5. Serum calcium (albumin-corrected), PTH (1-84), serum phosphorus, alkaline phosphatase, and thyroid stimulating hormone (TSH) values all within the normal range during the Screening Period. Any subject with an elevated alkaline phosphatase value and who meets all other entry criteria would be required to have a normal bone-specific alkaline phosphatase in order to be enrolled.
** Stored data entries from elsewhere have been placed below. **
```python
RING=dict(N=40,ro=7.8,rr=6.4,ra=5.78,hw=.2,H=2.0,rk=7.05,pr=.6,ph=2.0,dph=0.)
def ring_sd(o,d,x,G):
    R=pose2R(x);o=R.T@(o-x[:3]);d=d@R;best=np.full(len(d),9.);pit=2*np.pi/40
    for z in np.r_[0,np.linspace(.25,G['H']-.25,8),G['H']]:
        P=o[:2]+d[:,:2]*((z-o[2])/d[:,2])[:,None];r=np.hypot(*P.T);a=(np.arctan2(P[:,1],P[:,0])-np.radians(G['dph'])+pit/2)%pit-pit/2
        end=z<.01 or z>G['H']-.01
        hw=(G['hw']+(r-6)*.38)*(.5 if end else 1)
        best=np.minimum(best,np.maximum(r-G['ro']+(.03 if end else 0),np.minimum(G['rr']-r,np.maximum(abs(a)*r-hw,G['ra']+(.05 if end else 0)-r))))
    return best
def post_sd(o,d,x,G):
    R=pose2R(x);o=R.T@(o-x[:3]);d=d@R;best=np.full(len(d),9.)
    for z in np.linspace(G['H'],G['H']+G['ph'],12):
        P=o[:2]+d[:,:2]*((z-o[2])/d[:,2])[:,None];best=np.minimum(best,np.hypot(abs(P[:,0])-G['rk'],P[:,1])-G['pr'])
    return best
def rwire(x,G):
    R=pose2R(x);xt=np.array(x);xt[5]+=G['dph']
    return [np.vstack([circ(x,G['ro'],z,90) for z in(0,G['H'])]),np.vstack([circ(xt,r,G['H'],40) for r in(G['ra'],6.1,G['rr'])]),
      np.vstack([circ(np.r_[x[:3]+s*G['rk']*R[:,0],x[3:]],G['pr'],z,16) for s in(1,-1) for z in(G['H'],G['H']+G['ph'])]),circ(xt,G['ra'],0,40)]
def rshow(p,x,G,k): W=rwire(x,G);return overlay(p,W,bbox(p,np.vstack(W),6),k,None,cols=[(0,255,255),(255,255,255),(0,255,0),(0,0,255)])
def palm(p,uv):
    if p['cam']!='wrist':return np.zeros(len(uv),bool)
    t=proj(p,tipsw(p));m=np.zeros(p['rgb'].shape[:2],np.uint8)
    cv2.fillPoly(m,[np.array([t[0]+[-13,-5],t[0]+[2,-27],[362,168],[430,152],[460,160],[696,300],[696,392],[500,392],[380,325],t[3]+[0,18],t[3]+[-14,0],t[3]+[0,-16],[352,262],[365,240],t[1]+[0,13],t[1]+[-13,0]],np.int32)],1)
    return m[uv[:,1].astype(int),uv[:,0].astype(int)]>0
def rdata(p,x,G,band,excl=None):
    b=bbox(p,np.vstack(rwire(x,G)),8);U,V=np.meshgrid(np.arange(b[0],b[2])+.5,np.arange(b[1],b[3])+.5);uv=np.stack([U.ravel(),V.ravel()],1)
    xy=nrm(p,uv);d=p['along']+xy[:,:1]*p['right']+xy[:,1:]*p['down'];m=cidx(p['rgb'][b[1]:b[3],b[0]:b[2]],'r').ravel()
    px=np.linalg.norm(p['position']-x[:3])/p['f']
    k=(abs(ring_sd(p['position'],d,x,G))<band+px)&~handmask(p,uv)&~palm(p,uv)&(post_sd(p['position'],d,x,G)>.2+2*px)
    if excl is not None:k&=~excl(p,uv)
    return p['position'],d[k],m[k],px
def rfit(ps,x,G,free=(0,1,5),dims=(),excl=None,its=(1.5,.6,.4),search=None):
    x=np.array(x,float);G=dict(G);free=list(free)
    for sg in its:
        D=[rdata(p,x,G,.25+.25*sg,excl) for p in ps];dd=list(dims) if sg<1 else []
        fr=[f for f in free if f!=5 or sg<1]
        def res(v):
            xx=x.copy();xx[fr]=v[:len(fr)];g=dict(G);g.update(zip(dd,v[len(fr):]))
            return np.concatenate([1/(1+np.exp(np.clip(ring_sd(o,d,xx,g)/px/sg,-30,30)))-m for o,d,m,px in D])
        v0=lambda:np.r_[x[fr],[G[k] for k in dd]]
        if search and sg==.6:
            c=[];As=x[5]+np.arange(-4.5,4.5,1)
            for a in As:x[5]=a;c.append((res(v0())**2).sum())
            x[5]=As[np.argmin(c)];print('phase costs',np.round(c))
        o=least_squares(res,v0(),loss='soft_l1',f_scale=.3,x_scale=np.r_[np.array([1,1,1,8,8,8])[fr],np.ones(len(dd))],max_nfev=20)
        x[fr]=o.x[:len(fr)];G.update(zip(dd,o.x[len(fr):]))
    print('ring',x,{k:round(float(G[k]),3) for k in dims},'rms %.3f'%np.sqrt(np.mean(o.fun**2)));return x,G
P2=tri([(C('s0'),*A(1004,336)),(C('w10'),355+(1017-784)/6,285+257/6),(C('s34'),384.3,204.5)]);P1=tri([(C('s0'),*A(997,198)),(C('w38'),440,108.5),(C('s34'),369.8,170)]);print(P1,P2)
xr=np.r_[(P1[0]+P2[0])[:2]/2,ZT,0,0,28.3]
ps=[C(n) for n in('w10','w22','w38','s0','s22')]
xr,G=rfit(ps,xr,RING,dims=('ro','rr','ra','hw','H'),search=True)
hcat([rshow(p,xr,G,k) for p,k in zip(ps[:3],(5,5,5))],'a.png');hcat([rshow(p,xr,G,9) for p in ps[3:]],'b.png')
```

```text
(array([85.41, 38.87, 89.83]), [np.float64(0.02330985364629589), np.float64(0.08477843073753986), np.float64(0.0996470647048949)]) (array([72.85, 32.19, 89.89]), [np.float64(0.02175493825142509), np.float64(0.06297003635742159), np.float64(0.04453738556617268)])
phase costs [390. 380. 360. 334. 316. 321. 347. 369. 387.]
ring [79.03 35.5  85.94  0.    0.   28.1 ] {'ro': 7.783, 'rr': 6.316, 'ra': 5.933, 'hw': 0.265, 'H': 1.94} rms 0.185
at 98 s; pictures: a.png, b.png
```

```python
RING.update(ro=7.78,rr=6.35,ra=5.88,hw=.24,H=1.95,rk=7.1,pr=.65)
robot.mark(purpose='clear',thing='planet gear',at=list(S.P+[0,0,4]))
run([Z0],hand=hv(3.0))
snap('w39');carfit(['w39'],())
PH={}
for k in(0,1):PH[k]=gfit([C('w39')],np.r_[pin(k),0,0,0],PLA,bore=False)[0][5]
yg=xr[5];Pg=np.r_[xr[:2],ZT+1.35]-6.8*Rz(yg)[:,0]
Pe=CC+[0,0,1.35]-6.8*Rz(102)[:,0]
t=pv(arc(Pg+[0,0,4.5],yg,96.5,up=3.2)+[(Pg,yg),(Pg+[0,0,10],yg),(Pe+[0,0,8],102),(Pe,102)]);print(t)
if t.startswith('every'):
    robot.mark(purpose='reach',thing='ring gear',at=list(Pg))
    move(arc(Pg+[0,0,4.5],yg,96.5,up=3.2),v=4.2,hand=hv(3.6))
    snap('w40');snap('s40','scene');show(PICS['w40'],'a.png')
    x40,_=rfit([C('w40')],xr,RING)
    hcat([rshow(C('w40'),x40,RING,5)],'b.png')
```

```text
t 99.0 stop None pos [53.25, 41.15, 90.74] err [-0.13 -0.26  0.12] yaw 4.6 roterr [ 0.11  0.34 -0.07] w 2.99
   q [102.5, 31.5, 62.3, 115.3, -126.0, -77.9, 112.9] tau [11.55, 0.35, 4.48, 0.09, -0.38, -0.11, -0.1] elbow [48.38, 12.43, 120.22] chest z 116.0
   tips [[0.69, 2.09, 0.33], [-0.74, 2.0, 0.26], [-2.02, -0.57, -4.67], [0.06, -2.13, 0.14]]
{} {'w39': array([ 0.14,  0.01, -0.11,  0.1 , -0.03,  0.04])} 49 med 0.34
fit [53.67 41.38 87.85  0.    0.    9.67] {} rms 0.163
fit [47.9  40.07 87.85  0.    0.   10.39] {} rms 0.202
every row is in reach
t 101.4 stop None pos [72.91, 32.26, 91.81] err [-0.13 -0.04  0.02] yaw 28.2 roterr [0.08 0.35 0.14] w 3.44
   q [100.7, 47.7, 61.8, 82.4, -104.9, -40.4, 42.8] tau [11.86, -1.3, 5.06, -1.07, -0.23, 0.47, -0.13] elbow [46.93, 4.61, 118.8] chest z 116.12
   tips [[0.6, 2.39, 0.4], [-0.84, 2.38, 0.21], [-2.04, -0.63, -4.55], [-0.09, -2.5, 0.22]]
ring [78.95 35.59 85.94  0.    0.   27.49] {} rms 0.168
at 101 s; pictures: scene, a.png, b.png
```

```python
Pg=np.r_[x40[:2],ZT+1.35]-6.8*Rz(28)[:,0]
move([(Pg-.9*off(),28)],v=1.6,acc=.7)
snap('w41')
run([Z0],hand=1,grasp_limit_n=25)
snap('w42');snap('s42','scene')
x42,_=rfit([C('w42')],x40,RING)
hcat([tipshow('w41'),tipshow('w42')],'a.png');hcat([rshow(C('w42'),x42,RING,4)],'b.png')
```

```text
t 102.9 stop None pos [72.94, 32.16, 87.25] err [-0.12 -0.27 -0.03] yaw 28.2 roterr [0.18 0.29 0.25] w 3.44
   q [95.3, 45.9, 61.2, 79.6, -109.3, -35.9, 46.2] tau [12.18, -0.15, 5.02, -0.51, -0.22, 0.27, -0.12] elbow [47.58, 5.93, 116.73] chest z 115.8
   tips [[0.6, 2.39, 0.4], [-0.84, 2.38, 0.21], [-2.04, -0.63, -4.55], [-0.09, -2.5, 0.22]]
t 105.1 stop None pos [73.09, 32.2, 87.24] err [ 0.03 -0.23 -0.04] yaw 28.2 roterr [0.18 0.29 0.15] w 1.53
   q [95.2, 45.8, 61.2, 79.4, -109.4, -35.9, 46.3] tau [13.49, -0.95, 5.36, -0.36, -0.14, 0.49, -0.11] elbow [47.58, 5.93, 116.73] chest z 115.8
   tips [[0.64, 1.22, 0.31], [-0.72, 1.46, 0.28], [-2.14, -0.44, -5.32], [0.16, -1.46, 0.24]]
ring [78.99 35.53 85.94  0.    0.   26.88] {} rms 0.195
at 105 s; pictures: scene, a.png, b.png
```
Any subject with a TSH value outside of the normal range may be enrolled if their T3 and free T4 values are within the normal range
6. Serum 25-hydroxyvitamin D values must be ≥ 20 ng/mL
7. Resting 12-lead ECG at Screening shows no clinically significant abnormality
8. Systolic blood pressure is ≥ 100 and ≤ 155 mmHg, diastolic blood pressure is ≥ 40 and ≤ 95 mmHg, and pulse rate is ≥ 45 and ≤ 100 beats per minute (taken sitting or supine)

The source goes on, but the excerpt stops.